With no escape I glanced down and said " I am soo sorry my boss is calling, I have to take this, you know how it is..." she was pleased as punch to have met me but failed to notice I had answered my camera.
I later on she was looking a little green, spinning the same yarn to a stranger that looked liked a trapped mouse digesting the idea that he may swallowed up by her cleavage and never make it to the history of gin class I am sure he was all too excited to attend.

Monday, July 6, 2009

Off to tales....

In the morning, earlier than I am used to, I am off to New Orleans. I don't know if I am quite cool enough to call it 'the big easy' or if that makes me too Scott Joplin.
Do people in New York call it the 'big apple'?
And, N'arlens? That's like over pronoucing taco bel grande at Taco Bell. I am not from said climate so I think I'll stick with "New Orlins" not quite as annoying as 'NEW Oarleeeeens'.
Now that nomenclature is out of the way... Katrina? I do have pre-Katrina memoroes of New Orleans, I spent a couple enibriant weeks there many years ago. In the thick of the media shots from rooftops I remember thinking to myself, it was so old and wet before how will it ever imerge from such a vile soaking? Alas it did, there seems to be an exhuberence, a born again feeling. I am not, mind you, speaking of politics or enequalility amongst rich or poor black or white, I am mearly making observation of the physical structures I saw drenched in brown river. I am not so ignorant to believe that anyone has taken a hard look at improving the standard of equality amongst men there in the swampy heat. That will take time, and things that take time need veneers, a certain " excuse our mess' 'business are still open during reconstruction' sign. The feeling is not as if nothing ever happened but that it did, and the same forces that made New Orleans great throughout its pre- Katrina history are in full effect to create a Post Katrina history as lively and alluring as ever.

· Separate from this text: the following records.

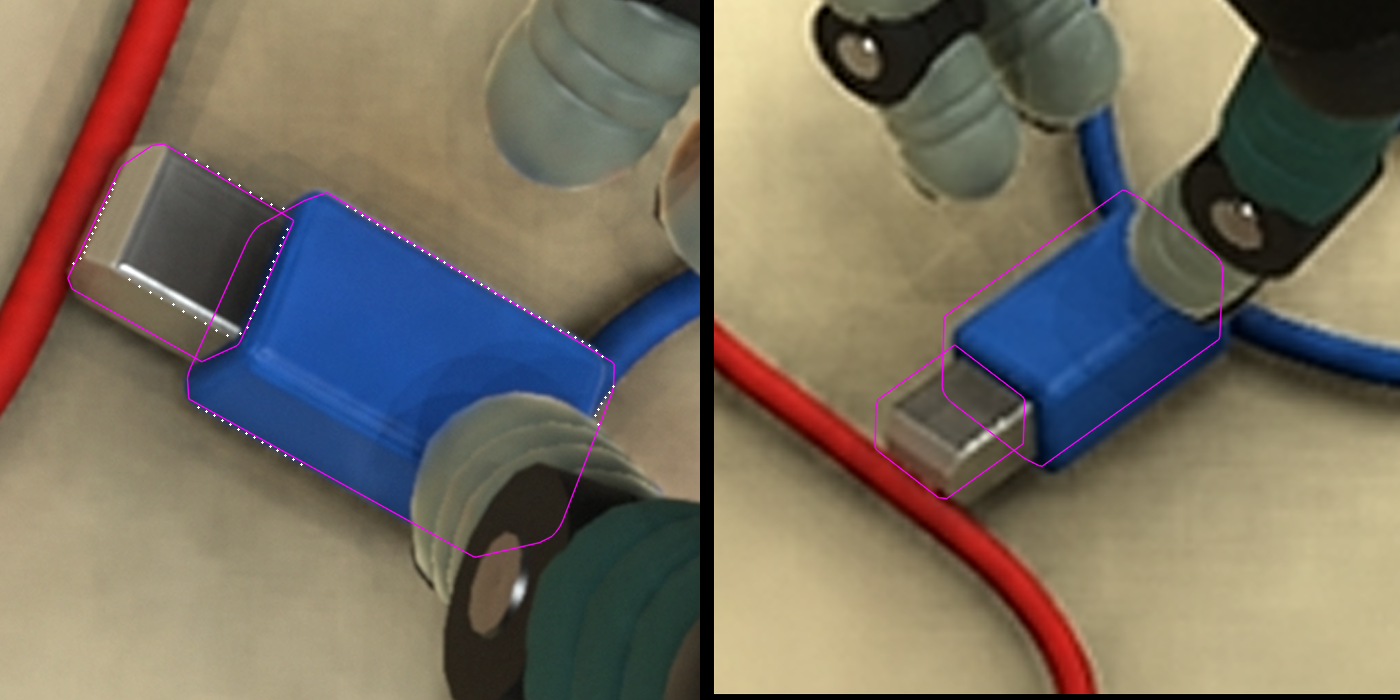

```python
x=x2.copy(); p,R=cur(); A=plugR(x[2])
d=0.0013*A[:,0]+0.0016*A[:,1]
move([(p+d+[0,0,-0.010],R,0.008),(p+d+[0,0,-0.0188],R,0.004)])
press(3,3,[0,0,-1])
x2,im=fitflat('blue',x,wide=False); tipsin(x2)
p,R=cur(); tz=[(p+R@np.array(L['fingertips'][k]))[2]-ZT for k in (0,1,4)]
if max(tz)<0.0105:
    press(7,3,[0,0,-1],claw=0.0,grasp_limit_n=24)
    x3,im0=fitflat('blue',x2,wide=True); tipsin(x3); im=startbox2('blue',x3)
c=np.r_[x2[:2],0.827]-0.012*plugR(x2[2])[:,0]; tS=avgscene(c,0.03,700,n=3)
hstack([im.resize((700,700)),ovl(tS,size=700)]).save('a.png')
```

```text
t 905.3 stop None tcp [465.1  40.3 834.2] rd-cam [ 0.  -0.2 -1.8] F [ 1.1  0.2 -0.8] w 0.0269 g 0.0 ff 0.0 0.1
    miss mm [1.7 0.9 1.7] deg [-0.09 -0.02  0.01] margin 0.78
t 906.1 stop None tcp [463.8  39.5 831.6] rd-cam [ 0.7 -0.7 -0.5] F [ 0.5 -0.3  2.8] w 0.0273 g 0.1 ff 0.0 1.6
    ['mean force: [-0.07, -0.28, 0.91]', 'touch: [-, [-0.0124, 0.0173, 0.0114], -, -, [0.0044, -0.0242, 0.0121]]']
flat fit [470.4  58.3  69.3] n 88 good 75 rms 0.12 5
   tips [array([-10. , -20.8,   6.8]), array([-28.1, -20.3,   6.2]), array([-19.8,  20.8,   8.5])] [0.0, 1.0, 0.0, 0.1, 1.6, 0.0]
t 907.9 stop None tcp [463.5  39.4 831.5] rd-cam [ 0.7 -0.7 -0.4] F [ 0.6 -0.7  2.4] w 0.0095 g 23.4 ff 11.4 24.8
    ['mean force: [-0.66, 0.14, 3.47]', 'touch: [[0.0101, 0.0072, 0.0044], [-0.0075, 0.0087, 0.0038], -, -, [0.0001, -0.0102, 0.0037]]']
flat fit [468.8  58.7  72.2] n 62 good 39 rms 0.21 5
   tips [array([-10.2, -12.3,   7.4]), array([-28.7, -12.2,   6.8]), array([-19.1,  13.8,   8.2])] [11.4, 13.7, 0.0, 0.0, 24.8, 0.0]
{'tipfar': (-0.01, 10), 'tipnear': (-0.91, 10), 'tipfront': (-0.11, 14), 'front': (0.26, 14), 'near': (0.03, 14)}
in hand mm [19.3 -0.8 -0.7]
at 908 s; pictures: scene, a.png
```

We will be at Tales of the Cocktail all week, I plan on keeping track of bites and sips and hopefully making out with some cute bartenders...

Bitters Project






Early this year we submitted three bitters recipies to the "barmade bitters challenge" sponsored by TRU Organic vodka . We have three finalist in the contest and will be in New Orleans for 'Tales of the Cocktail all this weel (July 8th through the 12th). So wish us luck.


Here's a site I found with a little bitters history and a pretty easy recipe for making bitters at home. The crazier ingredients can be found at most exotic herb stores. We got ours at Dandelion Botanical Co. in Ballard Try it at home.